Journal of Microbial & Biochemical Technology

Abstract

Action Mechanism of Molecular Iodine Complex with Bioorganic Ligands, Magnesium and Lithium Halogenides on Human Tuberculosis Strain With Multiple Drug Resistance

Ilin A, Kerimzhanova B and Yuldasheva G

Findings of a research on antibacterial effects of a newly synthesized iodine-containing drug (FS-1) against both the drug susceptible strain Mycobacterium tuberculosis H37Rv and an isolate of M. tuberculosis MS-115 with a multiple drug resistance phenotype, were discussed. The obtained results of the microbiological studies confirmed a bactericidal activity of FS-1 against sensitive and multi-drug resistant strains of M. tuberculosis at the concentrations from 8.2 μg/mL to 2.7 μg/mL during the entire investigation period (42 h). Spectrophotometry has shown that FS-1 causes changes in the permeability of the cell membrane of mycobacteria.
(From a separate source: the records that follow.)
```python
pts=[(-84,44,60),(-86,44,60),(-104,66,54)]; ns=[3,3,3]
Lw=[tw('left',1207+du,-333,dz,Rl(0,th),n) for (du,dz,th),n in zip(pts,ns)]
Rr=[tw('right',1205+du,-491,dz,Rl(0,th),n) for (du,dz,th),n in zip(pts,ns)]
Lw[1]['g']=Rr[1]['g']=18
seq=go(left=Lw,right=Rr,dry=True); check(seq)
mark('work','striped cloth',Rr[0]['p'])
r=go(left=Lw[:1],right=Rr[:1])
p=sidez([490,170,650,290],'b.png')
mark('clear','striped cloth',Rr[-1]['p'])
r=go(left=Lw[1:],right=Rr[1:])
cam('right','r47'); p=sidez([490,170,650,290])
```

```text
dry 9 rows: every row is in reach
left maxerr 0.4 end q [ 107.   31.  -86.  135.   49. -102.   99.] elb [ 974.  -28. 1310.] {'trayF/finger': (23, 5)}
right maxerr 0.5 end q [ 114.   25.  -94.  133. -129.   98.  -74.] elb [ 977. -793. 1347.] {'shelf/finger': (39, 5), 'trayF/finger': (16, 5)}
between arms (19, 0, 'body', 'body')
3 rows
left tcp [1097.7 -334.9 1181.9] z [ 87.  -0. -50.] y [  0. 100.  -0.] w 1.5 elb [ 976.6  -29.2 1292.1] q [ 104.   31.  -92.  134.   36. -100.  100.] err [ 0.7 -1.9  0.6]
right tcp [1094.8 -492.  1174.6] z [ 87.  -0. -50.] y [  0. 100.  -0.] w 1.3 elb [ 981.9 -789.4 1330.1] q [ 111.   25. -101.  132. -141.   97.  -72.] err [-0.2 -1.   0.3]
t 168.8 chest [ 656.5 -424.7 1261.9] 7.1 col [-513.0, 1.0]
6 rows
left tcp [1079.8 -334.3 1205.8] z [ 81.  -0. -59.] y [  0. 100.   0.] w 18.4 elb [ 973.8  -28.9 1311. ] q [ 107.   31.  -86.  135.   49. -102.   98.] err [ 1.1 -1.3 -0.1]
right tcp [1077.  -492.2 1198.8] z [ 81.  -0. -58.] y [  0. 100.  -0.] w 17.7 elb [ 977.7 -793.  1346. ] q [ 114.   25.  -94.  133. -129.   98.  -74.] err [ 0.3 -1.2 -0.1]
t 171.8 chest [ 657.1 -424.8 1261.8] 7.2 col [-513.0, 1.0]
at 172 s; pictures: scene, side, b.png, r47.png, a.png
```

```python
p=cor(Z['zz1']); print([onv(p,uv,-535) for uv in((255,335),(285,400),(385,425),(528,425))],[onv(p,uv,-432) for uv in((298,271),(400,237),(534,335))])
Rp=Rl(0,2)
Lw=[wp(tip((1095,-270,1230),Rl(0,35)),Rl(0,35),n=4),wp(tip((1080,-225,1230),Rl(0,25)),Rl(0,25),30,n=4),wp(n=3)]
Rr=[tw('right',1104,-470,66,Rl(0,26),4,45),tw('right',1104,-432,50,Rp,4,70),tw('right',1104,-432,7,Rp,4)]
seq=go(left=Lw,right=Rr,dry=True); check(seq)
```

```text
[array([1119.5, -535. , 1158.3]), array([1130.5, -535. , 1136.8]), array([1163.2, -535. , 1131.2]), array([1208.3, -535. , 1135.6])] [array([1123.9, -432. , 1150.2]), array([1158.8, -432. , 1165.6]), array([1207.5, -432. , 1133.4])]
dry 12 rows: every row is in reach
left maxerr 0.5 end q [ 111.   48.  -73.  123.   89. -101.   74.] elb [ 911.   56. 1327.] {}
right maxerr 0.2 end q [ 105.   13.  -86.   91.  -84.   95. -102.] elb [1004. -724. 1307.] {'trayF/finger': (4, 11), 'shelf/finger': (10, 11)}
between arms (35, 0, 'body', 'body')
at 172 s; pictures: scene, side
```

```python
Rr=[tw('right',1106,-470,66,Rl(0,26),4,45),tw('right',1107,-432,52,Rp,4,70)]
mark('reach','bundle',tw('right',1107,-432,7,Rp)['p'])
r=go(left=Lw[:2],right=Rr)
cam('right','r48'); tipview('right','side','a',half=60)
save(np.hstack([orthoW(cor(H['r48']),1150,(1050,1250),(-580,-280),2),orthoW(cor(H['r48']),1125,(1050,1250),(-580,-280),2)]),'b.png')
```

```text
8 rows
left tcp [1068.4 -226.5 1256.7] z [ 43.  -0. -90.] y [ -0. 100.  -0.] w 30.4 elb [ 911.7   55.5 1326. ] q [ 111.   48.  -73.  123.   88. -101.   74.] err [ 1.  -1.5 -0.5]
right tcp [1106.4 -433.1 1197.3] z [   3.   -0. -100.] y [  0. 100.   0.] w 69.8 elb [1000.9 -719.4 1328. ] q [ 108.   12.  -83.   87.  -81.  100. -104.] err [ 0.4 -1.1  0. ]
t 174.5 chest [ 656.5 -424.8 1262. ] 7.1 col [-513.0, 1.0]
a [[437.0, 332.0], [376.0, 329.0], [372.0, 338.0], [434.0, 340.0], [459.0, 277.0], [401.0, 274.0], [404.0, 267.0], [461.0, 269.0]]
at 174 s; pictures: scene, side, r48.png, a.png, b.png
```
Also it penetrates through the cytoplasmic membrane and causes the lysis of the cells (spheroplasts) partially devoid of the cell wall. Antibacterial action mechanism was studied by using the technique of the molecular modeling. Particularly, the DFT/CAM-B3LYP density potential approach has shown that the active center of FS-1, which contains magnesium ion, destroys the active catalytic complex of the DNA-dependent RNA polymerase (RNAP) and can disrupt in this way the transcription of bacterial RNA. Active center of FS-1 becomes a center of new nucleoprotein complex, which binds both the bacterial DNA and the ion Mg²⁺(COO^-)³ within the catalytic RNAP complex. The conditions responsible for vital processes in the bacterial cell are violated. As a result, a cell lysis is observed.